Barat College, in Lake Forest, Illinois, the descendant of the Academy of the Sacred Heart, was founded on Wabash Avenue in 1858 and relocated to Lake Forest in 1904. It received its charter from the State of Illinois in 1918. Barat College merged with DePaul University in 2001 and was closed in 2005.

The Barat Education Foundation, an independent nonprofit organization, was established in 2000 prior to the sale of Barat College to DePaul University. At the time, the foundation was charged with the development and support of innovative educational programs and services that reflected the values and educational tradition of Barat College. When DePaul University closed Barat College in June 2005, the board of directors voted to perpetuate and build upon the Barat legacy of education, leadership and advocacy. Today, the Barat Education Foundation is committed to continuing and adapting the heritage and legacy of Barat College to the 21st-century world.

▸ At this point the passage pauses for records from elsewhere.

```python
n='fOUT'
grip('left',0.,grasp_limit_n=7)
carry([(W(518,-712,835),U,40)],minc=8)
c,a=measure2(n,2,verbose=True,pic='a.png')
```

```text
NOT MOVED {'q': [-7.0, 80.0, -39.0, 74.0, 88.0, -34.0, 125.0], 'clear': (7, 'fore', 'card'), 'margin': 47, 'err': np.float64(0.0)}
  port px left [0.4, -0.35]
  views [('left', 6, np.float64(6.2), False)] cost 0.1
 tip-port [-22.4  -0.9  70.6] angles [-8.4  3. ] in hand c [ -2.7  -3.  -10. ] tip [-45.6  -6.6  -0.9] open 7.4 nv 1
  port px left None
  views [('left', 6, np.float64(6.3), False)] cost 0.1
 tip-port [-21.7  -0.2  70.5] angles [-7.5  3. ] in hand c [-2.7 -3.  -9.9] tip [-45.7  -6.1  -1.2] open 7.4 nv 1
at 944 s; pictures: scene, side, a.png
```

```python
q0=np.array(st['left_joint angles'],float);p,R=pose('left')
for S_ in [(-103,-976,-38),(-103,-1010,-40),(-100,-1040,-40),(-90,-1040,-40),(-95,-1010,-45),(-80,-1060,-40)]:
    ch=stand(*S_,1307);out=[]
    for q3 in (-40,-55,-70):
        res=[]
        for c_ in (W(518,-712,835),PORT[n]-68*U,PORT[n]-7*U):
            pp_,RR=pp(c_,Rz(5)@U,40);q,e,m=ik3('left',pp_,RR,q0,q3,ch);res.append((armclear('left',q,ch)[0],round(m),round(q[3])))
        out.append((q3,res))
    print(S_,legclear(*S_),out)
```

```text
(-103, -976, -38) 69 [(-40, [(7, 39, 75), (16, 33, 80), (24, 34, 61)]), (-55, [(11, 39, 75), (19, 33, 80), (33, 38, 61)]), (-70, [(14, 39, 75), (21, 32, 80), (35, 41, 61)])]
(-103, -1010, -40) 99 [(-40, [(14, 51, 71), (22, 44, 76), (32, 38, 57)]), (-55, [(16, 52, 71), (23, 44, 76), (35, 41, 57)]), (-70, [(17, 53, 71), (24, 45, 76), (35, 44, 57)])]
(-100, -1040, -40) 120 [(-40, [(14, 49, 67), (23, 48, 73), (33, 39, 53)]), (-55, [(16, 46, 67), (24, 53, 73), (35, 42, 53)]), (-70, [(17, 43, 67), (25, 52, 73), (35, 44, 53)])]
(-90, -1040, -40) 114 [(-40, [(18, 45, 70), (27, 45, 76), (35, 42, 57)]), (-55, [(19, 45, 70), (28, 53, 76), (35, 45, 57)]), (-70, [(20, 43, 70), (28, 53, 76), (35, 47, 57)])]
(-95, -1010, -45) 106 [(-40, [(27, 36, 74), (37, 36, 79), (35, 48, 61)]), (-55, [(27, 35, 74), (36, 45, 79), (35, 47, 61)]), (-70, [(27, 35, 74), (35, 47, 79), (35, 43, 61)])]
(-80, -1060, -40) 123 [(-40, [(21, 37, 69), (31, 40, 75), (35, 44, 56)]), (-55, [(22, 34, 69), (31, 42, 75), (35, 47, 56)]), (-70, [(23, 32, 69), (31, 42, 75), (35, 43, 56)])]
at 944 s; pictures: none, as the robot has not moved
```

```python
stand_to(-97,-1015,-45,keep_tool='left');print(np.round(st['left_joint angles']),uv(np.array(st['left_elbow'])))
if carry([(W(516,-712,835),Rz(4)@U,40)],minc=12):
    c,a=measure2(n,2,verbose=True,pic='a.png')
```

The "Saint Madeleine Sophie Barat Tribute and Memorial Scholarship" is available annually to two new or returning students attending Oak Hill School in St. Louis, Missouri. The scholarship is funded by tribute and memorial contributions, and the amount of assistance varies each year.

== In popular culture ==

Sophie the Giraffe, a French children's toy, is indirectly named after Madeleine Sophie Barat, because the first toy went into production on May 25, 1961, St. Sophie's day.